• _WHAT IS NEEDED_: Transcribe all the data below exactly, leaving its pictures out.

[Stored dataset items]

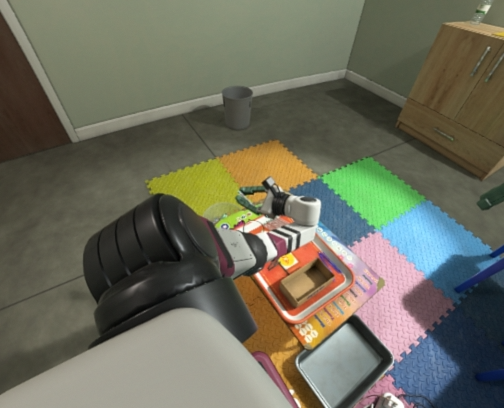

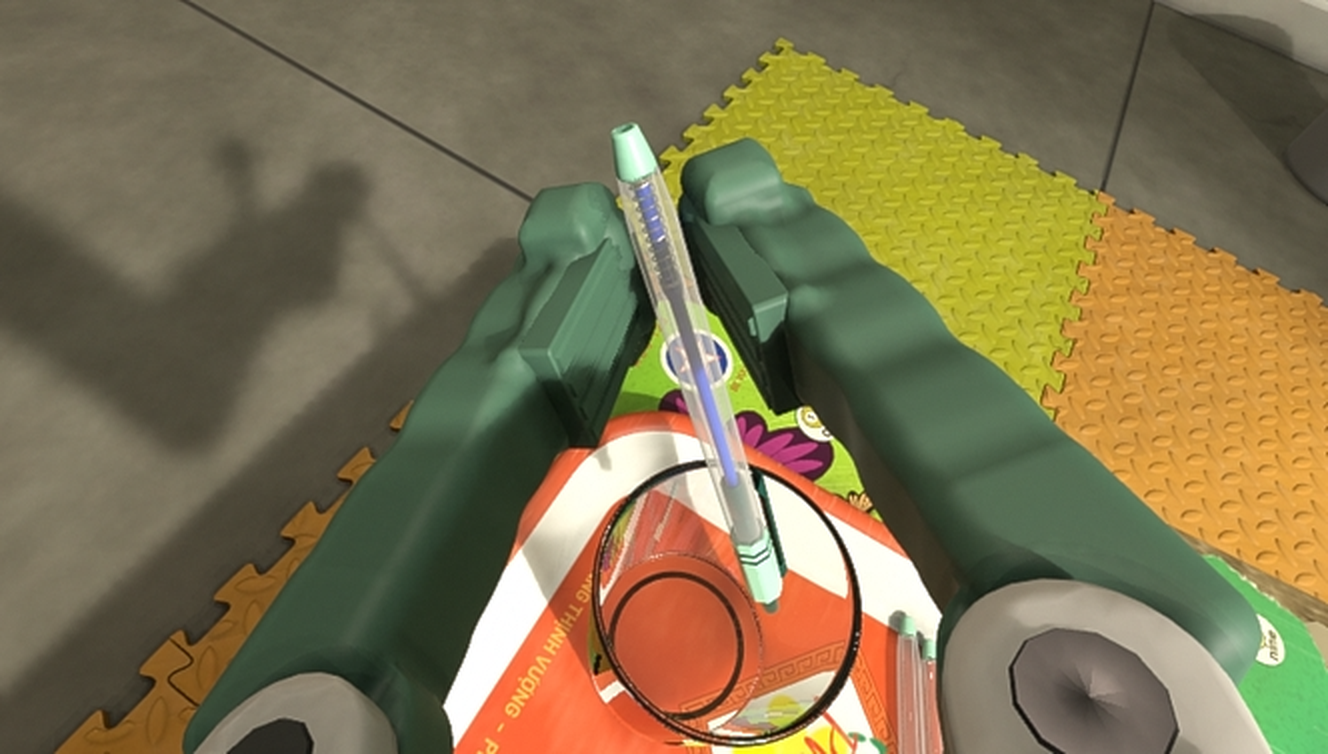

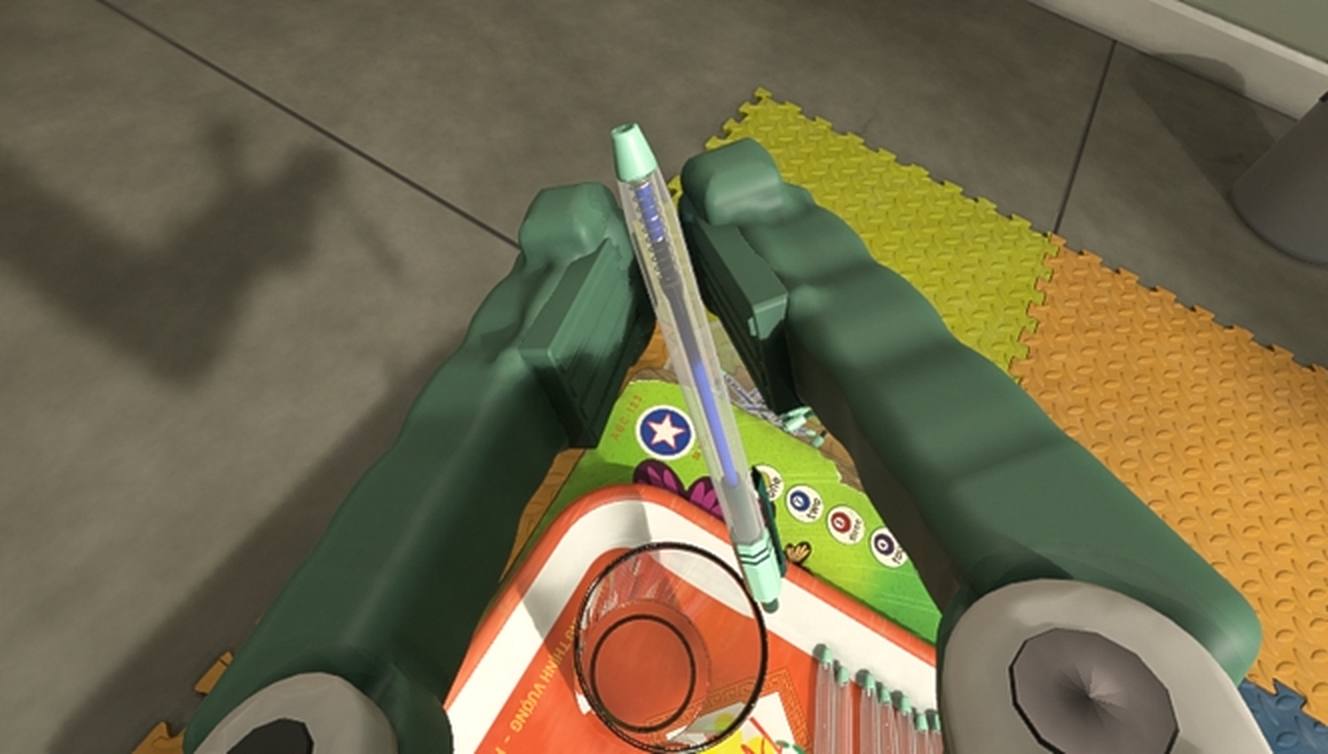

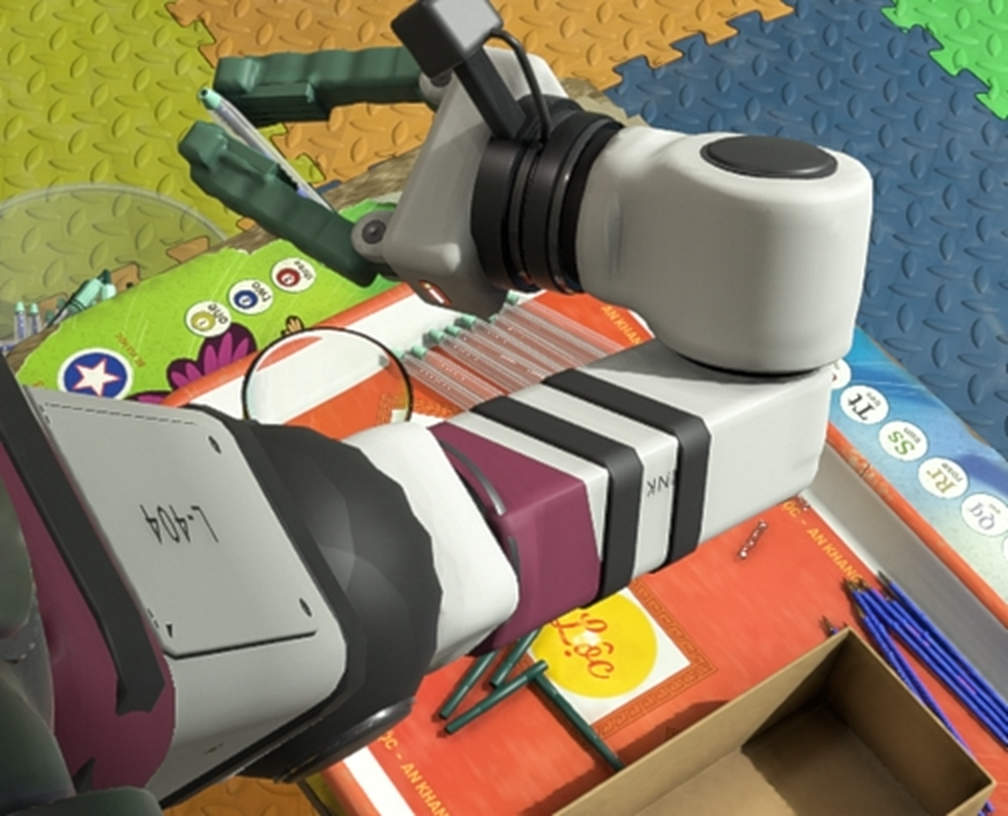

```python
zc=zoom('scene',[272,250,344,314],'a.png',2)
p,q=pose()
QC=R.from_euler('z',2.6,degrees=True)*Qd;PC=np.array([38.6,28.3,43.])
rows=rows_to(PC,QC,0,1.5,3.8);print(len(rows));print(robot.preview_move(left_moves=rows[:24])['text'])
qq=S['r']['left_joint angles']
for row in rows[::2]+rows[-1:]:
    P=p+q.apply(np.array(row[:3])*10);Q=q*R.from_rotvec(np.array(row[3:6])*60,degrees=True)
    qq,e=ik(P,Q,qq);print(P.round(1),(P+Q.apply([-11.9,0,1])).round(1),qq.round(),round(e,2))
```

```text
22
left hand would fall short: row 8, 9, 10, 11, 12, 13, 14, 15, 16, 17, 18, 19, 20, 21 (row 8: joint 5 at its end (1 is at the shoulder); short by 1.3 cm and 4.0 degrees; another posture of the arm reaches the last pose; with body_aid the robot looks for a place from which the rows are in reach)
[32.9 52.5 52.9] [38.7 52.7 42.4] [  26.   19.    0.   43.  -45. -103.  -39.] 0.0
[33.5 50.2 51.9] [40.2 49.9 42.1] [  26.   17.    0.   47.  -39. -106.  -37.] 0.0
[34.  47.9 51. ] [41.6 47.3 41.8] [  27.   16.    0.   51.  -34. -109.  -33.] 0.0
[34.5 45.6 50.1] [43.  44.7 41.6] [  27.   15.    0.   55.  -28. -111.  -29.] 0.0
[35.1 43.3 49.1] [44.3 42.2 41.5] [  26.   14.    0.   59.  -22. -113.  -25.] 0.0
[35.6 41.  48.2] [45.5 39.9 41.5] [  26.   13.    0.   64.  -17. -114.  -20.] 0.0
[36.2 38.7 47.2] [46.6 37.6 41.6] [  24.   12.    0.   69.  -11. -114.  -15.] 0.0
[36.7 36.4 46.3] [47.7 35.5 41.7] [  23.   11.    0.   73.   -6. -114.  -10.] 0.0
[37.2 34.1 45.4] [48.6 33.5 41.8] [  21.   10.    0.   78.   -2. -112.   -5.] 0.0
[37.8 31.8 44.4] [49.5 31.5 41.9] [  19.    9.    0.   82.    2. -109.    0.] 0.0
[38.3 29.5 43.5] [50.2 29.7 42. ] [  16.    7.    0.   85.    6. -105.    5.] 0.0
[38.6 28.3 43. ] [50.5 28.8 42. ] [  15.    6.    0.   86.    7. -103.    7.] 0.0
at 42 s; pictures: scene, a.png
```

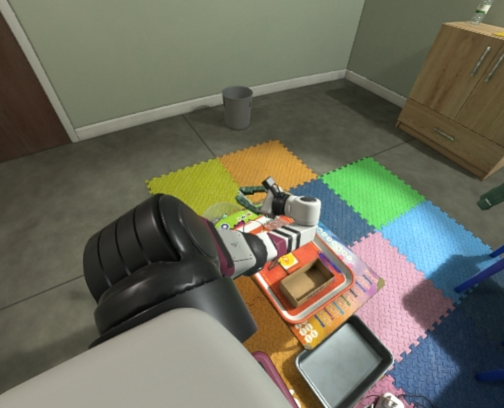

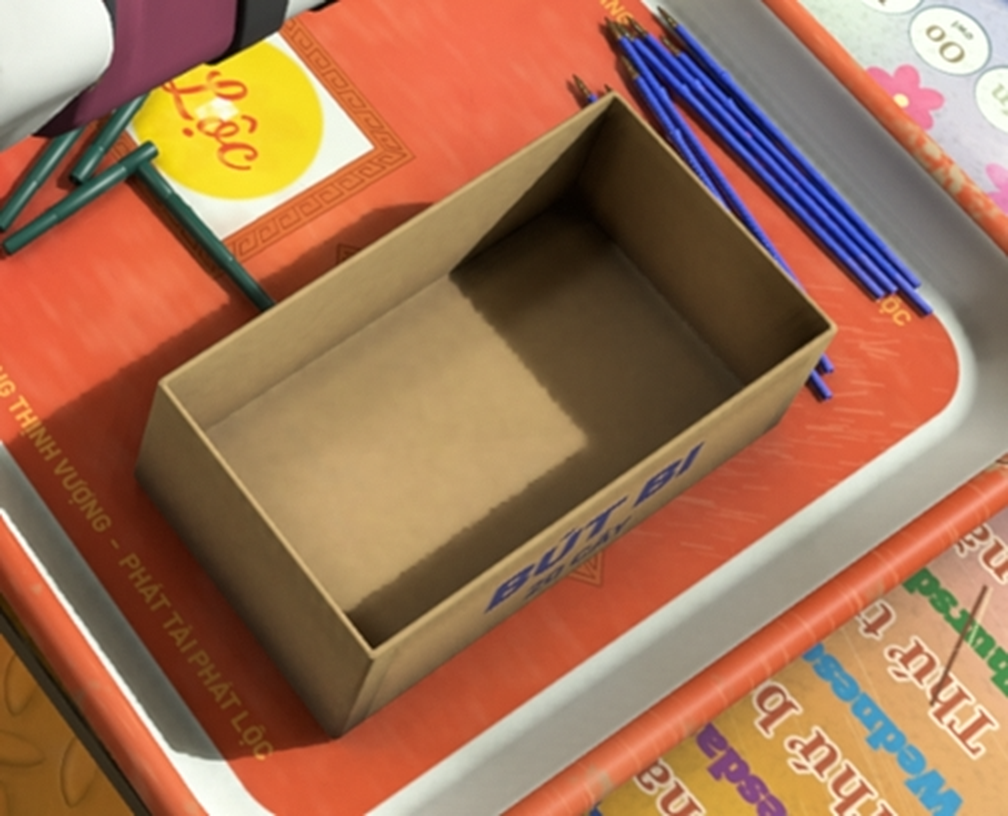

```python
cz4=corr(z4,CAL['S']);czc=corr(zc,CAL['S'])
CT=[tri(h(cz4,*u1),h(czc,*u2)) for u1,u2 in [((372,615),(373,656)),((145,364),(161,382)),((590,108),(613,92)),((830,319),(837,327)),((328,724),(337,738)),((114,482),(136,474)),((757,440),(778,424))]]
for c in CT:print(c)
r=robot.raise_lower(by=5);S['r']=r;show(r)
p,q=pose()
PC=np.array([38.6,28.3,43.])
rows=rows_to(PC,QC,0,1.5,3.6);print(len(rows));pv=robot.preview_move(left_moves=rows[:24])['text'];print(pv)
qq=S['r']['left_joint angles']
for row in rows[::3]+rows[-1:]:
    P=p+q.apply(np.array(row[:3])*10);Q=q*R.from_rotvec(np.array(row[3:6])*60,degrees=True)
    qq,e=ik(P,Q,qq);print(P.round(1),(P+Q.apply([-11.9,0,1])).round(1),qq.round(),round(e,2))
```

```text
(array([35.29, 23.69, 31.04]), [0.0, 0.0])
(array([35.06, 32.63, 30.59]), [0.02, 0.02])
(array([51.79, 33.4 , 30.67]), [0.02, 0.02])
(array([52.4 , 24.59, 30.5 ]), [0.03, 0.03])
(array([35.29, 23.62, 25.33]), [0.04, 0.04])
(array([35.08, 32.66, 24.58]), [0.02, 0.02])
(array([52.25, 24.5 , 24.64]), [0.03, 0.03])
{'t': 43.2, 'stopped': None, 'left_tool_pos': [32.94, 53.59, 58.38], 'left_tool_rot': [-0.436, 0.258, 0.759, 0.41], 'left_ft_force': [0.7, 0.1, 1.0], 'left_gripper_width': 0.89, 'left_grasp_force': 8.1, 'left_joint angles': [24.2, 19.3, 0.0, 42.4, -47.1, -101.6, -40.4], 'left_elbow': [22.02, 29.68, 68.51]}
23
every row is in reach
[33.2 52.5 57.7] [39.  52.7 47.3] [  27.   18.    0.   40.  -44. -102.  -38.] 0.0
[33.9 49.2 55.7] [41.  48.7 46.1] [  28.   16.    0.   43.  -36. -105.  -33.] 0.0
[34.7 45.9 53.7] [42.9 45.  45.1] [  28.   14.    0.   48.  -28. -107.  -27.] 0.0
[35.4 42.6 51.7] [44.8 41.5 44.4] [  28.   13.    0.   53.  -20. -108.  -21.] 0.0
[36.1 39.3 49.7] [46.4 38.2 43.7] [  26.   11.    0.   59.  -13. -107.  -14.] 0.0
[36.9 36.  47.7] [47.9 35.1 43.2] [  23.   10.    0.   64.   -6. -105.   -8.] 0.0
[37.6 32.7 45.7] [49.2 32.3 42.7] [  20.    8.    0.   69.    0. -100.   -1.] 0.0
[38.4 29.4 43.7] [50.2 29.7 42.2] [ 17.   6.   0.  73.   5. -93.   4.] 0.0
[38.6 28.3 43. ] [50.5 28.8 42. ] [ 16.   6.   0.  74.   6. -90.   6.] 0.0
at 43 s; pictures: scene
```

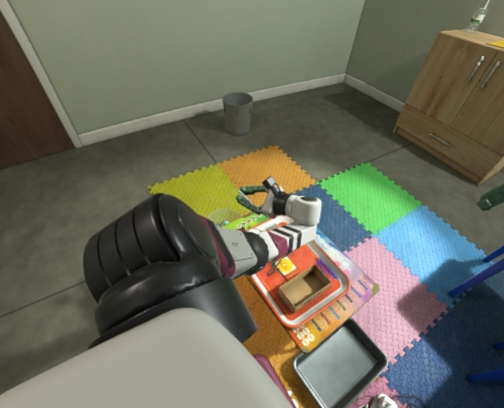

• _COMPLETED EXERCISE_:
```python
zc=zoom('scene',[272,250,344,314],'a.png',2)
p,q=pose()
QC=R.from_euler('z',2.6,degrees=True)*Qd;PC=np.array([38.6,28.3,43.])
rows=rows_to(PC,QC,0,1.5,3.8);print(len(rows));print(robot.preview_move(left_moves=rows[:24])['text'])
qq=S['r']['left_joint angles']
for row in rows[::2]+rows[-1:]:
    P=p+q.apply(np.array(row[:3])*10);Q=q*R.from_rotvec(np.array(row[3:6])*60,degrees=True)
    qq,e=ik(P,Q,qq);print(P.round(1),(P+Q.apply([-11.9,0,1])).round(1),qq.round(),round(e,2))
```

```text
22
left hand would fall short: row 8, 9, 10, 11, 12, 13, 14, 15, 16, 17, 18, 19, 20, 21 (row 8: joint 5 at its end (1 is at the shoulder); short by 1.3 cm and 4.0 degrees; another posture of the arm reaches the last pose; with body_aid the robot looks for a place from which the rows are in reach)
[32.9 52.5 52.9] [38.7 52.7 42.4] [  26.   19.    0.   43.  -45. -103.  -39.] 0.0
[33.5 50.2 51.9] [40.2 49.9 42.1] [  26.   17.    0.   47.  -39. -106.  -37.] 0.0
[34.  47.9 51. ] [41.6 47.3 41.8] [  27.   16.    0.   51.  -34. -109.  -33.] 0.0
[34.5 45.6 50.1] [43.  44.7 41.6] [  27.   15.    0.   55.  -28. -111.  -29.] 0.0
[35.1 43.3 49.1] [44.3 42.2 41.5] [  26.   14.    0.   59.  -22. -113.  -25.] 0.0
[35.6 41.  48.2] [45.5 39.9 41.5] [  26.   13.    0.   64.  -17. -114.  -20.] 0.0
[36.2 38.7 47.2] [46.6 37.6 41.6] [  24.   12.    0.   69.  -11. -114.  -15.] 0.0
[36.7 36.4 46.3] [47.7 35.5 41.7] [  23.   11.    0.   73.   -6. -114.  -10.] 0.0
[37.2 34.1 45.4] [48.6 33.5 41.8] [  21.   10.    0.   78.   -2. -112.   -5.] 0.0
[37.8 31.8 44.4] [49.5 31.5 41.9] [  19.    9.    0.   82.    2. -109.    0.] 0.0
[38.3 29.5 43.5] [50.2 29.7 42. ] [  16.    7.    0.   85.    6. -105.    5.] 0.0
[38.6 28.3 43. ] [50.5 28.8 42. ] [  15.    6.    0.   86.    7. -103.    7.] 0.0
at 42 s; pictures: scene, a.png
```



```python
cz4=corr(z4,CAL['S']);czc=corr(zc,CAL['S'])
CT=[tri(h(cz4,*u1),h(czc,*u2)) for u1,u2 in [((372,615),(373,656)),((145,364),(161,382)),((590,108),(613,92)),((830,319),(837,327)),((328,724),(337,738)),((114,482),(136,474)),((757,440),(778,424))]]
for c in CT:print(c)
r=robot.raise_lower(by=5);S['r']=r;show(r)
p,q=pose()
PC=np.array([38.6,28.3,43.])
rows=rows_to(PC,QC,0,1.5,3.6);print(len(rows));pv=robot.preview_move(left_moves=rows[:24])['text'];print(pv)
qq=S['r']['left_joint angles']
for row in rows[::3]+rows[-1:]:
    P=p+q.apply(np.array(row[:3])*10);Q=q*R.from_rotvec(np.array(row[3:6])*60,degrees=True)
    qq,e=ik(P,Q,qq);print(P.round(1),(P+Q.apply([-11.9,0,1])).round(1),qq.round(),round(e,2))
```

```text
(array([35.29, 23.69, 31.04]), [0.0, 0.0])
(array([35.06, 32.63, 30.59]), [0.02, 0.02])
(array([51.79, 33.4 , 30.67]), [0.02, 0.02])
(array([52.4 , 24.59, 30.5 ]), [0.03, 0.03])
(array([35.29, 23.62, 25.33]), [0.04, 0.04])
(array([35.08, 32.66, 24.58]), [0.02, 0.02])
(array([52.25, 24.5 , 24.64]), [0.03, 0.03])
{'t': 43.2, 'stopped': None, 'left_tool_pos': [32.94, 53.59, 58.38], 'left_tool_rot': [-0.436, 0.258, 0.759, 0.41], 'left_ft_force': [0.7, 0.1, 1.0], 'left_gripper_width': 0.89, 'left_grasp_force': 8.1, 'left_joint angles': [24.2, 19.3, 0.0, 42.4, -47.1, -101.6, -40.4], 'left_elbow': [22.02, 29.68, 68.51]}
23
every row is in reach
[33.2 52.5 57.7] [39.  52.7 47.3] [  27.   18.    0.   40.  -44. -102.  -38.] 0.0
[33.9 49.2 55.7] [41.  48.7 46.1] [  28.   16.    0.   43.  -36. -105.  -33.] 0.0
[34.7 45.9 53.7] [42.9 45.  45.1] [  28.   14.    0.   48.  -28. -107.  -27.] 0.0
[35.4 42.6 51.7] [44.8 41.5 44.4] [  28.   13.    0.   53.  -20. -108.  -21.] 0.0
[36.1 39.3 49.7] [46.4 38.2 43.7] [  26.   11.    0.   59.  -13. -107.  -14.] 0.0
[36.9 36.  47.7] [47.9 35.1 43.2] [  23.   10.    0.   64.   -6. -105.   -8.] 0.0
[37.6 32.7 45.7] [49.2 32.3 42.7] [  20.    8.    0.   69.    0. -100.   -1.] 0.0
[38.4 29.4 43.7] [50.2 29.7 42.2] [ 17.   6.   0.  73.   5. -93.   4.] 0.0
[38.6 28.3 43. ] [50.5 28.8 42. ] [ 16.   6.   0.  74.   6. -90.   6.] 0.0
at 43 s; pictures: scene
```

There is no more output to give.